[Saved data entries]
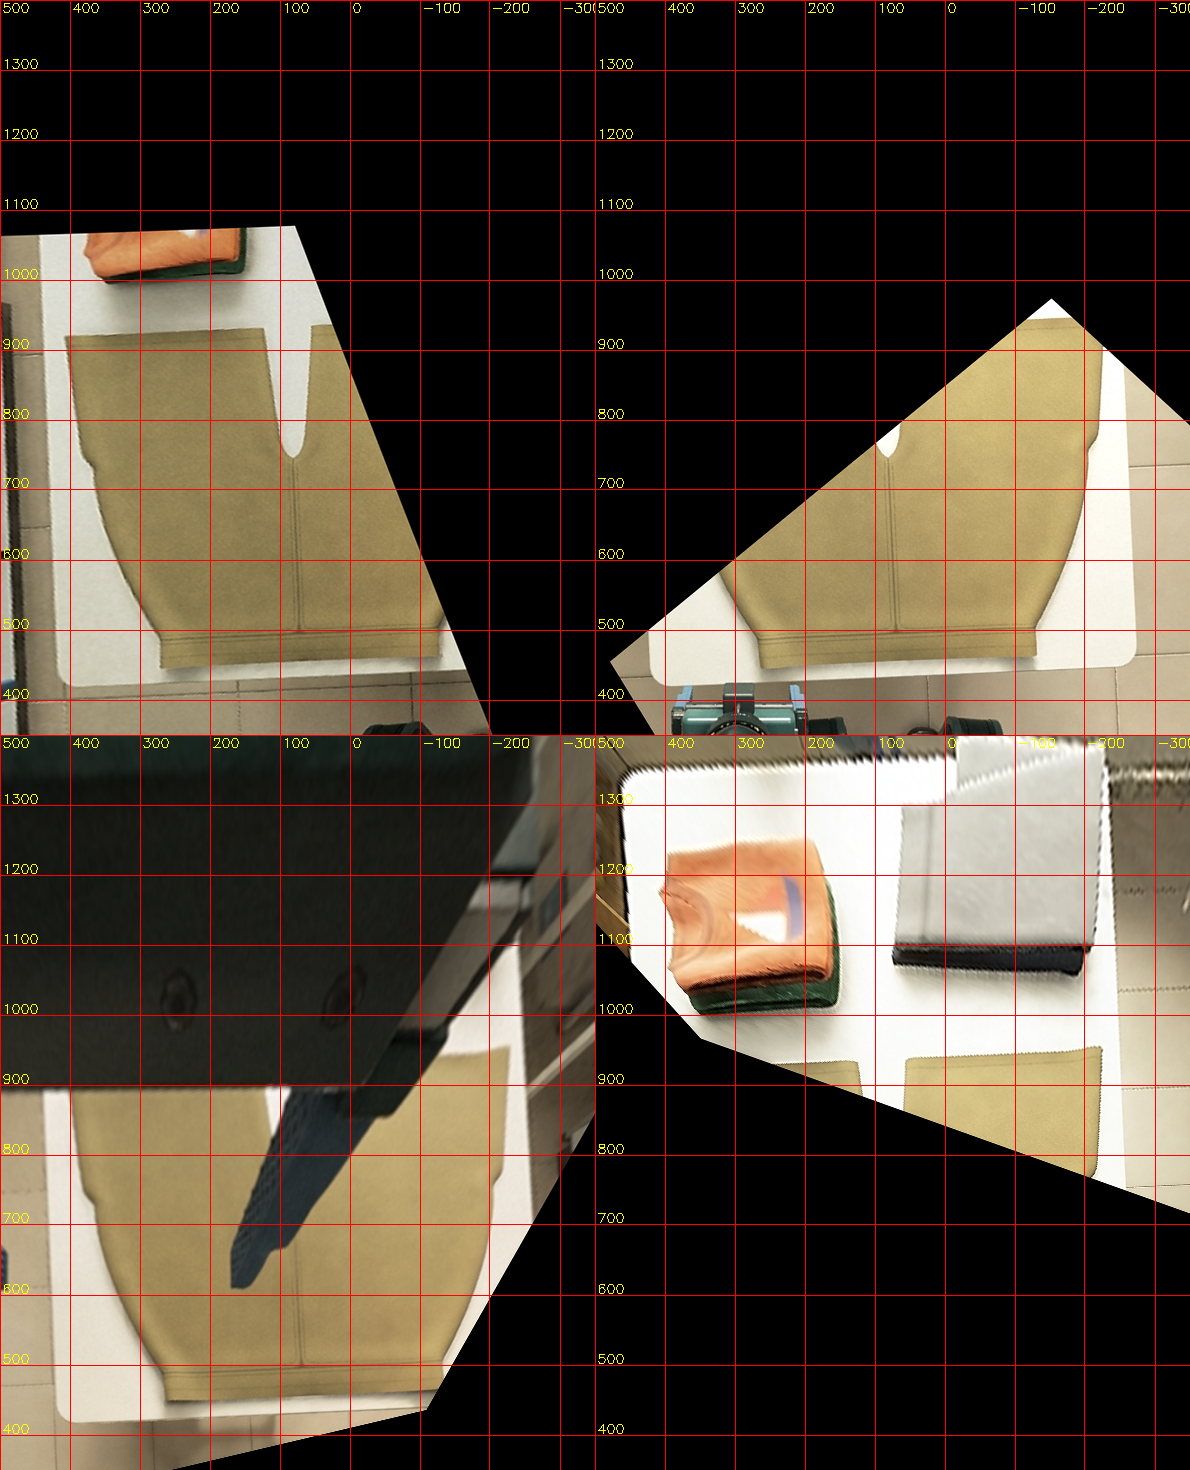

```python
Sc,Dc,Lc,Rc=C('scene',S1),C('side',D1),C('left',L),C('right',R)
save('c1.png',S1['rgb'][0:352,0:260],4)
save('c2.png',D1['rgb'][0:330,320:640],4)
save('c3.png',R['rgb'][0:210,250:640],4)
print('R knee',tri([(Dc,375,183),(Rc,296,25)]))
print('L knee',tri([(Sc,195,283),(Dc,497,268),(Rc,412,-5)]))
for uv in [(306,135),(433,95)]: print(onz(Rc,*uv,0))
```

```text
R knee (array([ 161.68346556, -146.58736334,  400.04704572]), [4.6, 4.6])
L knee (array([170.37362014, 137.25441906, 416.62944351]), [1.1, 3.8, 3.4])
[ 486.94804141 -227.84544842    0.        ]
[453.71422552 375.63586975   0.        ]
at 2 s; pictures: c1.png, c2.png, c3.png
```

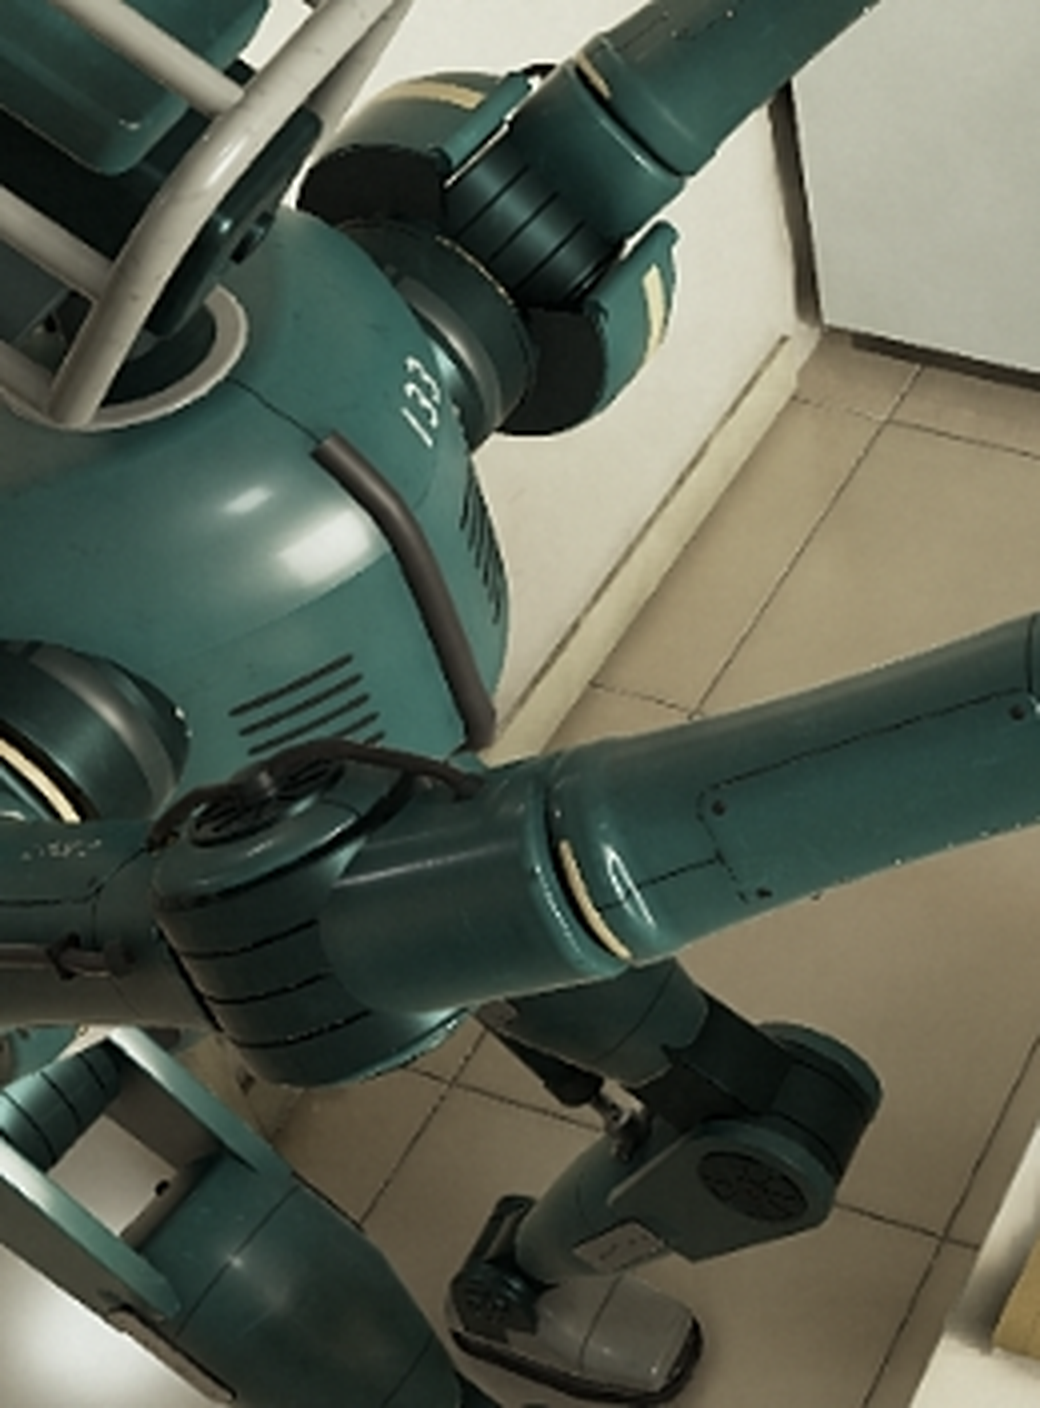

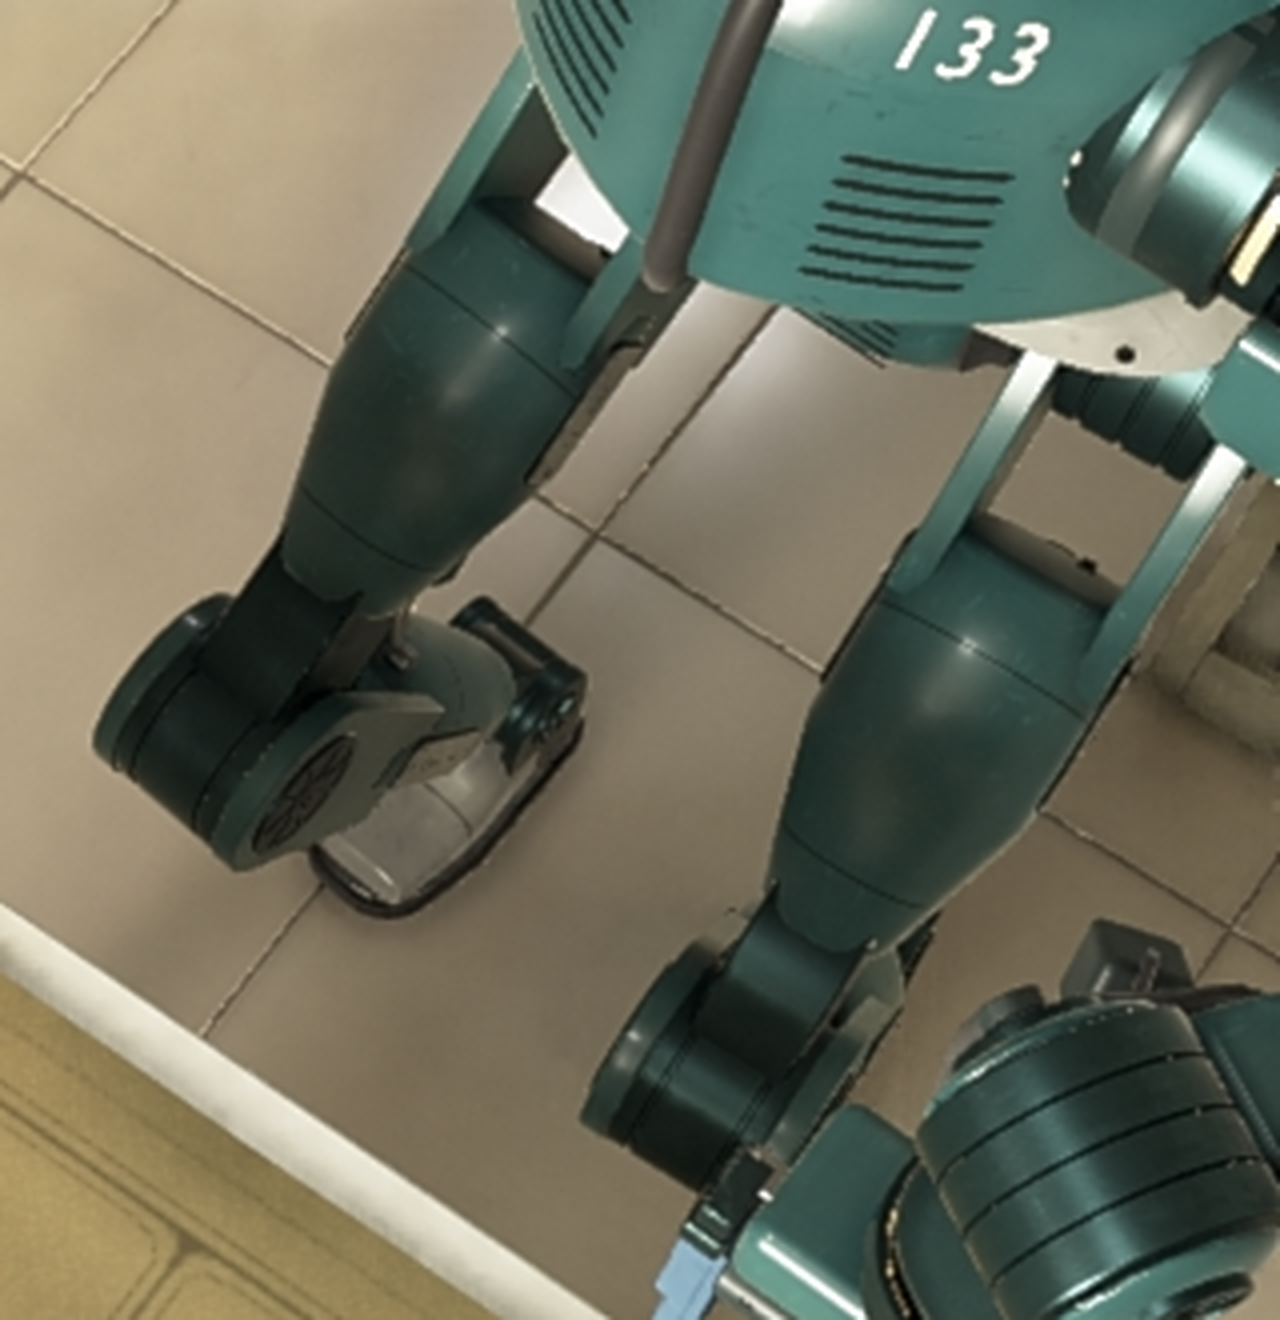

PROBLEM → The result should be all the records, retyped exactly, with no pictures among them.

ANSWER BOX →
```python
Sc,Dc,Lc,Rc=C('scene',S1),C('side',D1),C('left',L),C('right',R)
save('c1.png',S1['rgb'][0:352,0:260],4)
save('c2.png',D1['rgb'][0:330,320:640],4)
save('c3.png',R['rgb'][0:210,250:640],4)
print('R knee',tri([(Dc,375,183),(Rc,296,25)]))
print('L knee',tri([(Sc,195,283),(Dc,497,268),(Rc,412,-5)]))
for uv in [(306,135),(433,95)]: print(onz(Rc,*uv,0))
```

```text
R knee (array([ 161.68346556, -146.58736334,  400.04704572]), [4.6, 4.6])
L knee (array([170.37362014, 137.25441906, 416.62944351]), [1.1, 3.8, 3.4])
[ 486.94804141 -227.84544842    0.        ]
[453.71422552 375.63586975   0.        ]
at 2 s; pictures: c1.png, c2.png, c3.png
```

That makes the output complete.